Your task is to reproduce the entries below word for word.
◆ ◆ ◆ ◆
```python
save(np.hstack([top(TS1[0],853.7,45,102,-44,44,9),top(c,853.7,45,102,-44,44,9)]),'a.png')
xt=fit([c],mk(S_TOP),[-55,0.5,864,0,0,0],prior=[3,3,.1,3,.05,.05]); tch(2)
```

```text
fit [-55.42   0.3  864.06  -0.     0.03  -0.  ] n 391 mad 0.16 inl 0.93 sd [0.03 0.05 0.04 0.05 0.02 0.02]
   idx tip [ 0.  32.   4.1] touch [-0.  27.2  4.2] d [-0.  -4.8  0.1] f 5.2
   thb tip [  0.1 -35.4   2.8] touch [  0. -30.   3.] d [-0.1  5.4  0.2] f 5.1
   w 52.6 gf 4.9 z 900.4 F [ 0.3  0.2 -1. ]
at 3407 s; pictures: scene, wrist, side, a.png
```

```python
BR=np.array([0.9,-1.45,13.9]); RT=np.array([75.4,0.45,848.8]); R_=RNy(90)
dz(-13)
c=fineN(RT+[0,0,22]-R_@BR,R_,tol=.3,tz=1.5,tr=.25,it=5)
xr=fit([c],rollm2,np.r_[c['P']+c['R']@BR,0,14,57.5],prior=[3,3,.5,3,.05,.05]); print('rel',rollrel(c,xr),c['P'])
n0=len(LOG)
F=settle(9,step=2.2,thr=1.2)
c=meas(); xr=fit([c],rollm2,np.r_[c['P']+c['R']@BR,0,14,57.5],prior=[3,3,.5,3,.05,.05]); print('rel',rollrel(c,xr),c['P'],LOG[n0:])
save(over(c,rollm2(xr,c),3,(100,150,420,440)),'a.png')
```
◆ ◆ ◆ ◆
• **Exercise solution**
```python
save(np.hstack([top(TS1[0],853.7,45,102,-44,44,9),top(c,853.7,45,102,-44,44,9)]),'a.png')
xt=fit([c],mk(S_TOP),[-55,0.5,864,0,0,0],prior=[3,3,.1,3,.05,.05]); tch(2)
```

```text
fit [-55.42   0.3  864.06  -0.     0.03  -0.  ] n 391 mad 0.16 inl 0.93 sd [0.03 0.05 0.04 0.05 0.02 0.02]
   idx tip [ 0.  32.   4.1] touch [-0.  27.2  4.2] d [-0.  -4.8  0.1] f 5.2
   thb tip [  0.1 -35.4   2.8] touch [  0. -30.   3.] d [-0.1  5.4  0.2] f 5.1
   w 52.6 gf 4.9 z 900.4 F [ 0.3  0.2 -1. ]
at 3407 s; pictures: scene, wrist, side, a.png
```

```python
BR=np.array([0.9,-1.45,13.9]); RT=np.array([75.4,0.45,848.8]); R_=RNy(90)
dz(-13)
c=fineN(RT+[0,0,22]-R_@BR,R_,tol=.3,tz=1.5,tr=.25,it=5)
xr=fit([c],rollm2,np.r_[c['P']+c['R']@BR,0,14,57.5],prior=[3,3,.5,3,.05,.05]); print('rel',rollrel(c,xr),c['P'])
n0=len(LOG)
F=settle(9,step=2.2,thr=1.2)
c=meas(); xr=fit([c],rollm2,np.r_[c['P']+c['R']@BR,0,14,57.5],prior=[3,3,.5,3,.05,.05]); print('rel',rollrel(c,xr),c['P'],LOG[n0:])
save(over(c,rollm2(xr,c),3,(100,150,420,440)),'a.png')
```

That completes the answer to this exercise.